Perché ho scritto L'Uomo Buono
Dietro le quinte: Com'è nato "L'Uomo Buono"
Molti mi chiedono da dove nasca l’idea per un romanzo. Per L'Uomo Buono, la scintilla è scoccata in modo del tutto inaspettato, in un momento di normale quotidianità familiare.
Tutto è iniziato grazie a mia moglie. Lei è una grande appassionata di serie poliziesche; le guarda con un’attenzione tale che, standole accanto, ho iniziato a osservare quei meccanismi narrativi, quelle sfumature di mistero che tengono incollati allo schermo.
Ma la vera spinta creativa è arrivata da una domanda più intima e terribile che mi sono posto subito dopo:
"Cosa farei se mi togliessero un pezzo fondamentale della mia vita?"
Ho pensato a lei, a mia moglie.
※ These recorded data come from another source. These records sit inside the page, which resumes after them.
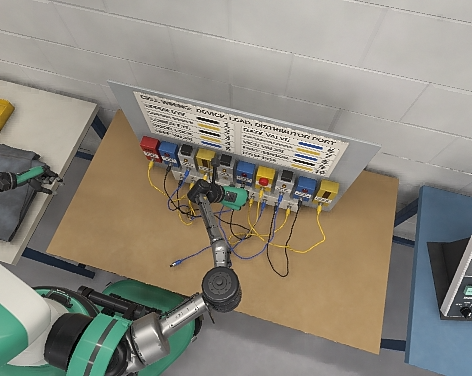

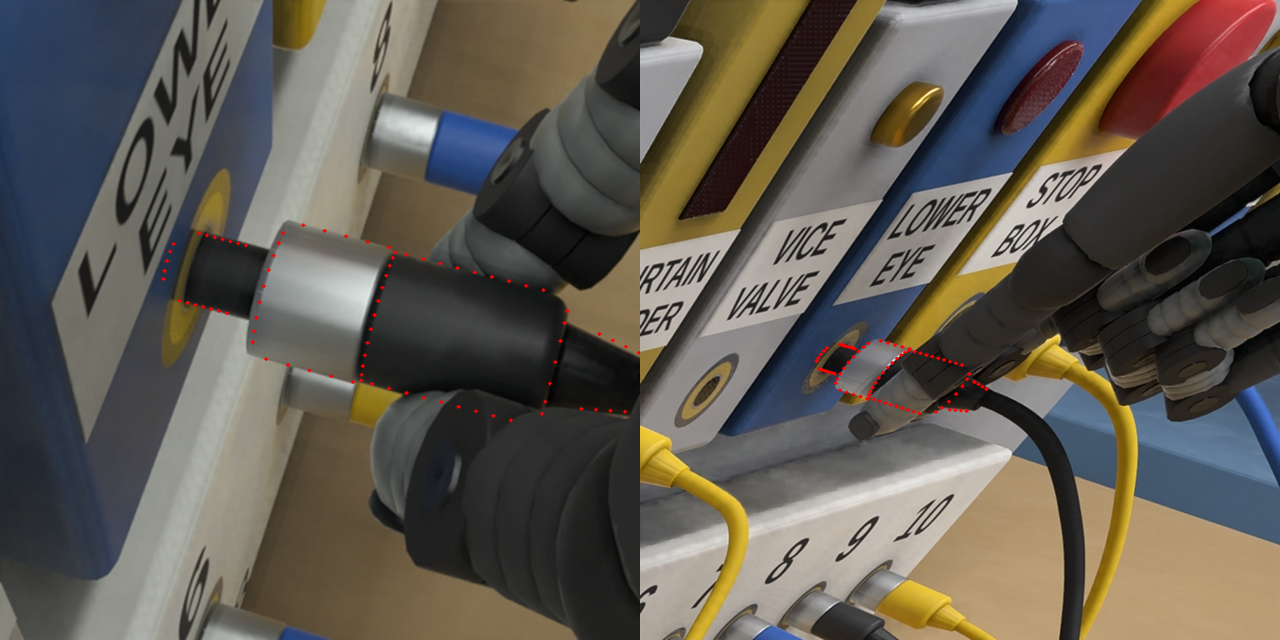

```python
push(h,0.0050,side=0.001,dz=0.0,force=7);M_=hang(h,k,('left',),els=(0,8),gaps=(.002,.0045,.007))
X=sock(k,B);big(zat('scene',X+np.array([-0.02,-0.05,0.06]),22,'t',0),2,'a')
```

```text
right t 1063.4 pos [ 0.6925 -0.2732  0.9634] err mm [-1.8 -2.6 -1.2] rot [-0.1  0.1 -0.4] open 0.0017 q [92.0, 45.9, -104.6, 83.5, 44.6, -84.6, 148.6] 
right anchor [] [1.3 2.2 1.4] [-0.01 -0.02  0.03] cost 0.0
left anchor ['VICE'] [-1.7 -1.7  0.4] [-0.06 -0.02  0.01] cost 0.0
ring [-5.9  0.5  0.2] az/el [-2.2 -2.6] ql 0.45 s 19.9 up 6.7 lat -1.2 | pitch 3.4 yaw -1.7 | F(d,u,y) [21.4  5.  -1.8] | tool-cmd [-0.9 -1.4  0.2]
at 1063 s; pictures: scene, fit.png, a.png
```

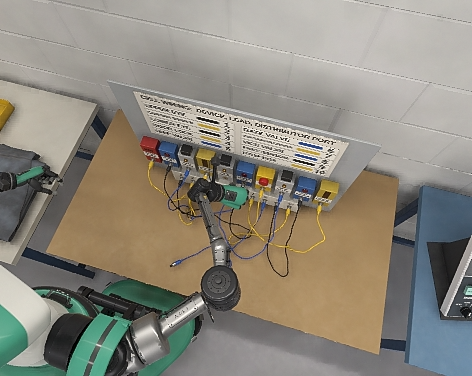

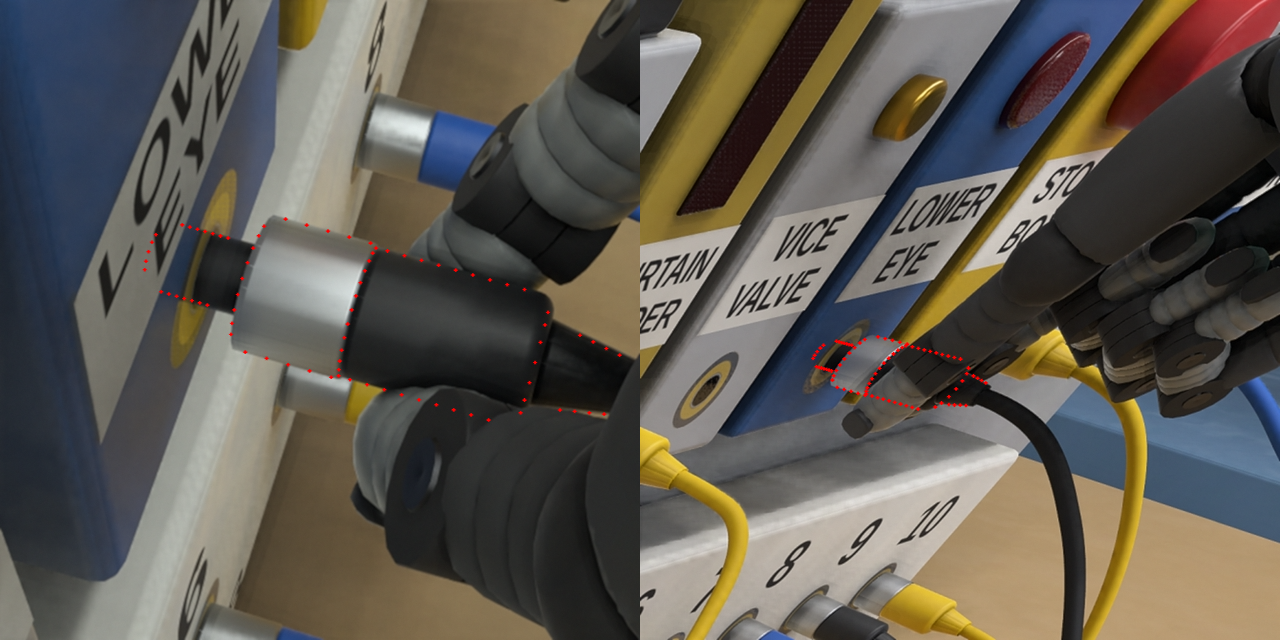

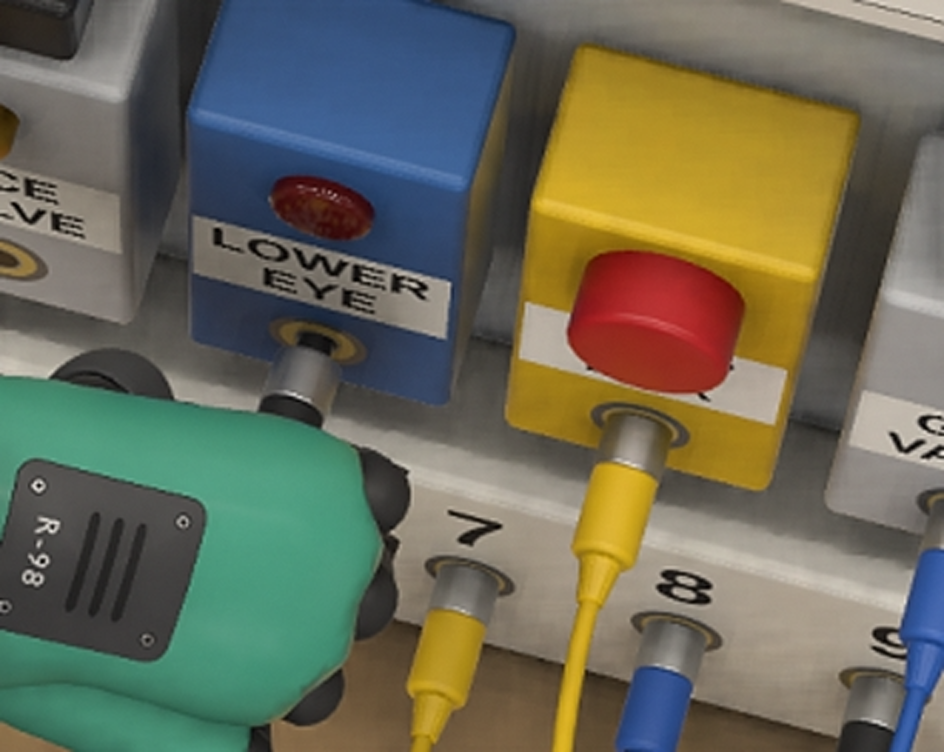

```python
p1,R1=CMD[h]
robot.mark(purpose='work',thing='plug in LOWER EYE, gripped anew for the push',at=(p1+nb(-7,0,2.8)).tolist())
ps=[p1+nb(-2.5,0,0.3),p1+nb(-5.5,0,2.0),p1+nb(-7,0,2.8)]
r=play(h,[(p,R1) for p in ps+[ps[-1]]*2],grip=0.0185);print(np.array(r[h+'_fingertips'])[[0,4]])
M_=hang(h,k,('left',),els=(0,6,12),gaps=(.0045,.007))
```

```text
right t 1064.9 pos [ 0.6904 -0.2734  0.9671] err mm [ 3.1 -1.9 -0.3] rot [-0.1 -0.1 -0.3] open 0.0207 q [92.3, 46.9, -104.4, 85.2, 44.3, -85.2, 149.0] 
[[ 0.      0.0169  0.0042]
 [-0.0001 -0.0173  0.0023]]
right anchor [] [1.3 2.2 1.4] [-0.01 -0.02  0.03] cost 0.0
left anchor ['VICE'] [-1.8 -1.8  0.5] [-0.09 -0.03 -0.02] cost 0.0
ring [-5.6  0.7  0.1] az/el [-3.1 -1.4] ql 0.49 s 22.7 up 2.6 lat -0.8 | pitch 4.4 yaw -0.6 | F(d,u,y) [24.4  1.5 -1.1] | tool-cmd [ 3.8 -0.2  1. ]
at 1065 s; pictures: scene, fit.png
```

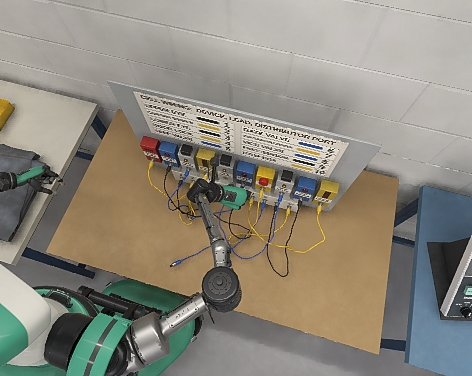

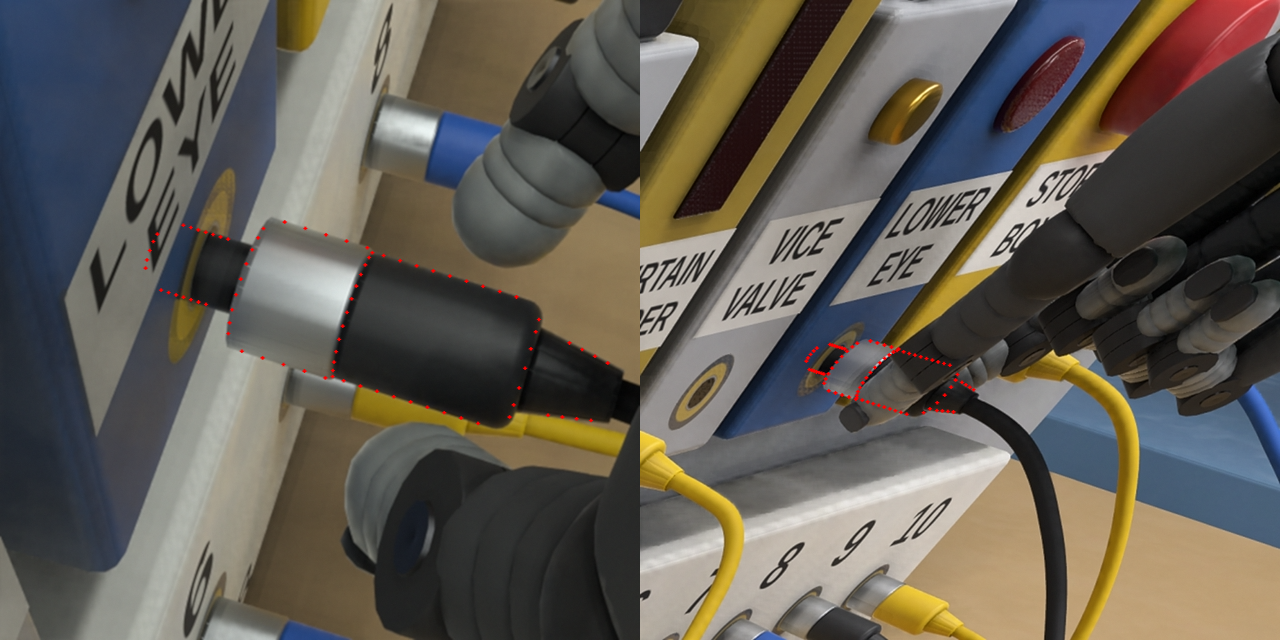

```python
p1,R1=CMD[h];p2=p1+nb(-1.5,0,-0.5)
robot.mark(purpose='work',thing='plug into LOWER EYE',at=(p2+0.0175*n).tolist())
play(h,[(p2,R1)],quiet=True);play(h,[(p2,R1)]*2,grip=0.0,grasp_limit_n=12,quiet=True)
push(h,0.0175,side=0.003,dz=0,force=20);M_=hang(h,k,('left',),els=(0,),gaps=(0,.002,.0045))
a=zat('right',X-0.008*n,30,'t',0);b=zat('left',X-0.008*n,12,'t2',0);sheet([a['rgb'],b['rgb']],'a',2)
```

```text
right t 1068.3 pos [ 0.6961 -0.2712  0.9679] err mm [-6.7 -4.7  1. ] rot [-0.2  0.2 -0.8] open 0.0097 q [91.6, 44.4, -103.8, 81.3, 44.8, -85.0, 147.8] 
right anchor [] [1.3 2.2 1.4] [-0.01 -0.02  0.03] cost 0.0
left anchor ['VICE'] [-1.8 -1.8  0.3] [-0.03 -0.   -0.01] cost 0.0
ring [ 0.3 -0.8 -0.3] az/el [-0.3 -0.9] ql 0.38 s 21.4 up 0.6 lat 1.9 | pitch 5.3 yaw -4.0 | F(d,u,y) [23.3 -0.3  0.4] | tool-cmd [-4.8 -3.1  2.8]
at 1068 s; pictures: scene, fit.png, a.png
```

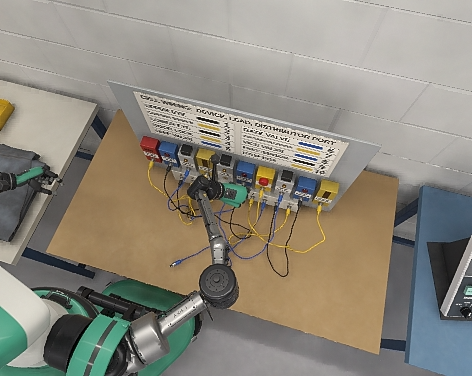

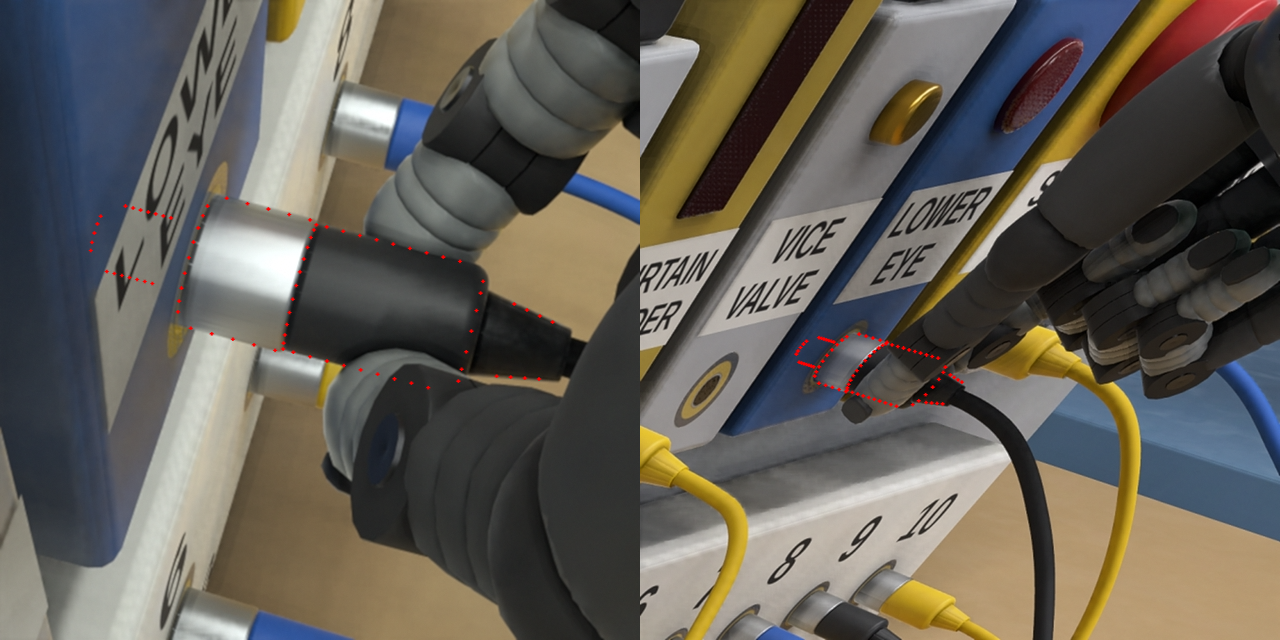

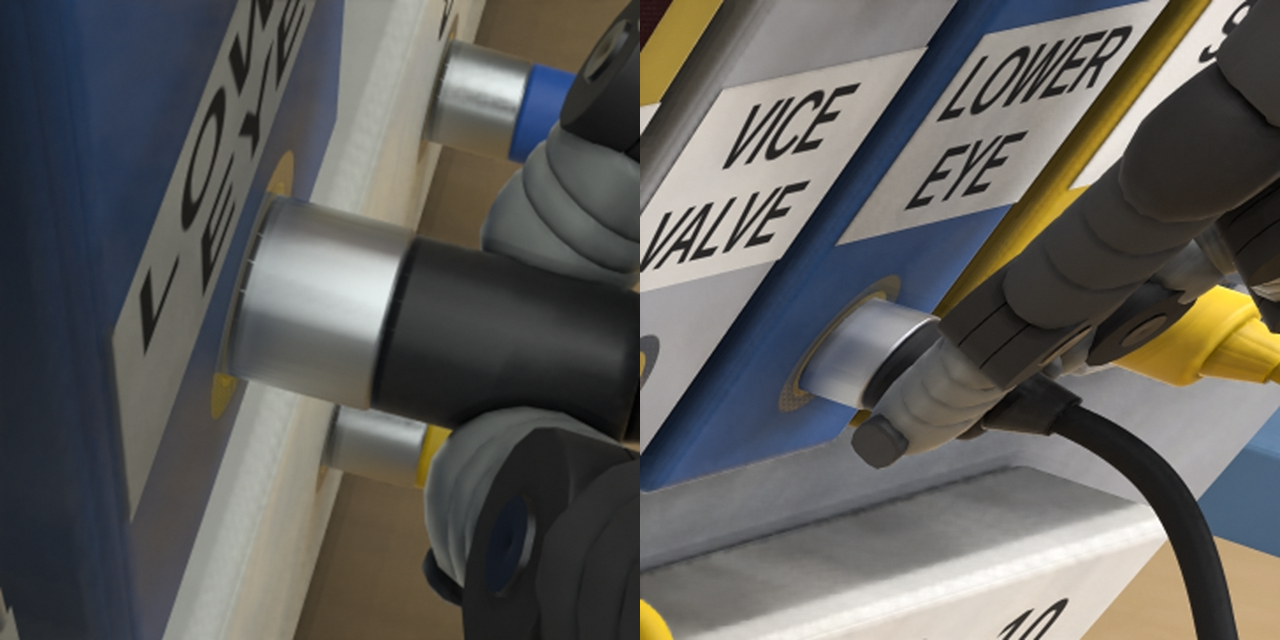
Ho provato a immaginare quel vuoto improvviso e incolmabile. Mi sono chiesto quale reazione potrebbe scattare in un uomo che perde ciò che ha di più caro. Da lì, il confine tra l'essere un "uomo buono" e qualcos'altro è diventato il cuore della mia storia.
Scrivere questo libro non è stato solo costruire un caso giallo, ma scavare dentro un’emozione che spero possiate ritrovare tra le pagine.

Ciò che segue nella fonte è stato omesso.